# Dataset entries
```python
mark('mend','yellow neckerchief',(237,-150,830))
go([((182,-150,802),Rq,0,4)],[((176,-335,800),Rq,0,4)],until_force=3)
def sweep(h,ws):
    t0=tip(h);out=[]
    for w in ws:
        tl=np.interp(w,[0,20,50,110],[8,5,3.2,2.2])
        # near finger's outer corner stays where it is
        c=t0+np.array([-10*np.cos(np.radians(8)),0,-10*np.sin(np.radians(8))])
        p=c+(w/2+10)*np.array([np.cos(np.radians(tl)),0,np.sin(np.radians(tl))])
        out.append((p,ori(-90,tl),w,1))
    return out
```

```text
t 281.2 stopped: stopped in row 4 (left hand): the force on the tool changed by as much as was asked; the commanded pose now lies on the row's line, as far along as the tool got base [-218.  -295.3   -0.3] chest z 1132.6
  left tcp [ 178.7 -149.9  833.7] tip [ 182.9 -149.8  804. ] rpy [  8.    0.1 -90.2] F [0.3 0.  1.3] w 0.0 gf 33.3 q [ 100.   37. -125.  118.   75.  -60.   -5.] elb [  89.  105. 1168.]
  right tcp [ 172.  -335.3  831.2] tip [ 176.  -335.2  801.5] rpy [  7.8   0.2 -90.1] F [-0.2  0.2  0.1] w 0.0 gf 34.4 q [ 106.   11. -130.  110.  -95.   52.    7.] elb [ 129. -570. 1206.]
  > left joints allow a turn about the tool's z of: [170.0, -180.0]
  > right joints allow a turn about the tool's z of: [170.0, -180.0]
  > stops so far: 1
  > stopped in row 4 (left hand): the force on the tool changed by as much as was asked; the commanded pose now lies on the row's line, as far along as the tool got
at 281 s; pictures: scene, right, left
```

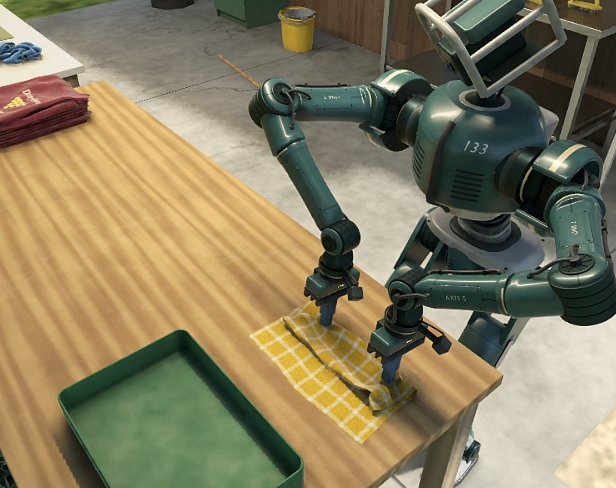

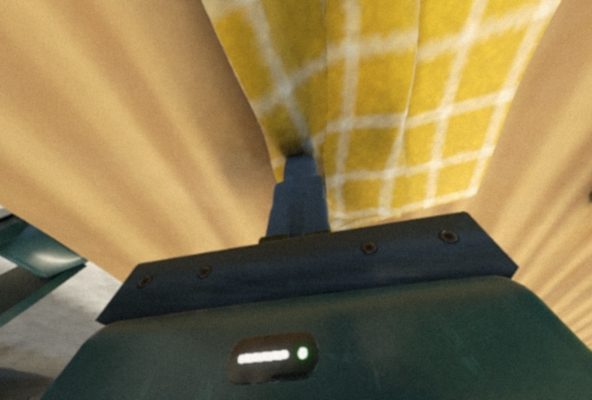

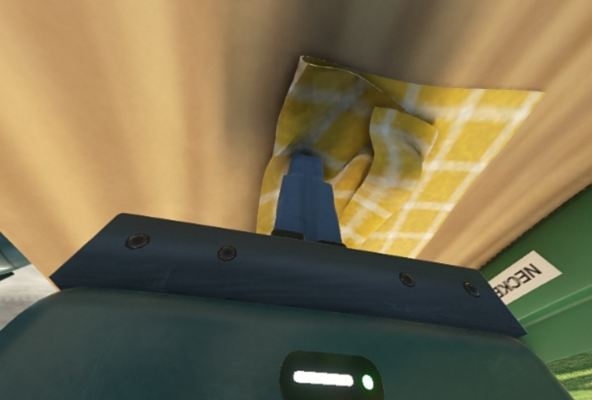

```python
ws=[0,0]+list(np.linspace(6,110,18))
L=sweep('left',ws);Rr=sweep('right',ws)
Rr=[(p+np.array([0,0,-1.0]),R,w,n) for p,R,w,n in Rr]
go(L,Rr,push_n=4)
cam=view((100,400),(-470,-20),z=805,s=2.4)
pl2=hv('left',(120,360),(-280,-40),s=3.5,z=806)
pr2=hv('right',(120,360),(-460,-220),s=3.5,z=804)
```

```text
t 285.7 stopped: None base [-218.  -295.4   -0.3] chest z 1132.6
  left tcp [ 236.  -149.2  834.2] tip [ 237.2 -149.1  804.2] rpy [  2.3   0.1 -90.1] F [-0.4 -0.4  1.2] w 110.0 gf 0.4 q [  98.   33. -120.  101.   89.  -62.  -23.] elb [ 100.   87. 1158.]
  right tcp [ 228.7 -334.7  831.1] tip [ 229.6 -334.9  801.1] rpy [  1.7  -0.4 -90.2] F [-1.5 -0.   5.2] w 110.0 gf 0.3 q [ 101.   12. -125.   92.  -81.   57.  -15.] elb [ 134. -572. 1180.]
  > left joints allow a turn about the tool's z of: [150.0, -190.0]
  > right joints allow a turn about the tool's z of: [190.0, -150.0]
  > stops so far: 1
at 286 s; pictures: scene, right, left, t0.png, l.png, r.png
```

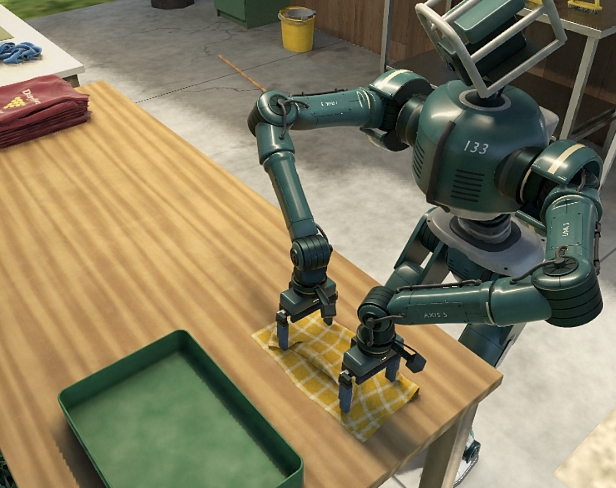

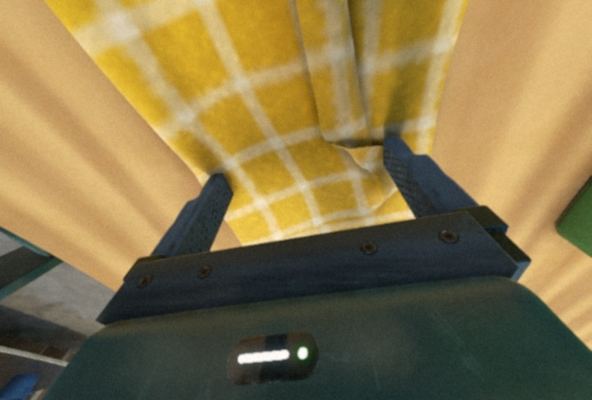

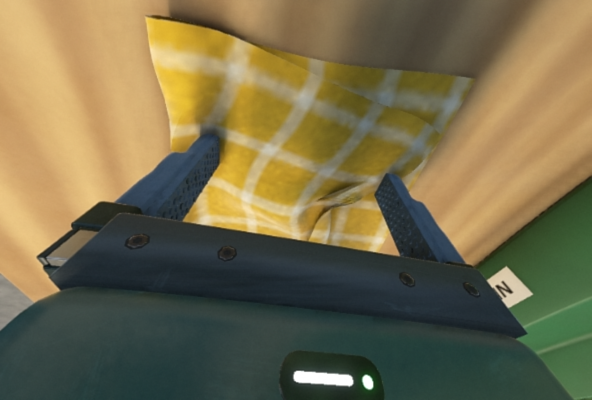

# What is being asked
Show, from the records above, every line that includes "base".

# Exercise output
t 281.2 stopped: stopped in row 4 (left hand): the force on the tool changed by as much as was asked; the commanded pose now lies on the row's line, as far along as the tool got base [-218.  -295.3   -0.3] chest z 1132.6
t 285.7 stopped: None base [-218.  -295.4   -0.3] chest z 1132.6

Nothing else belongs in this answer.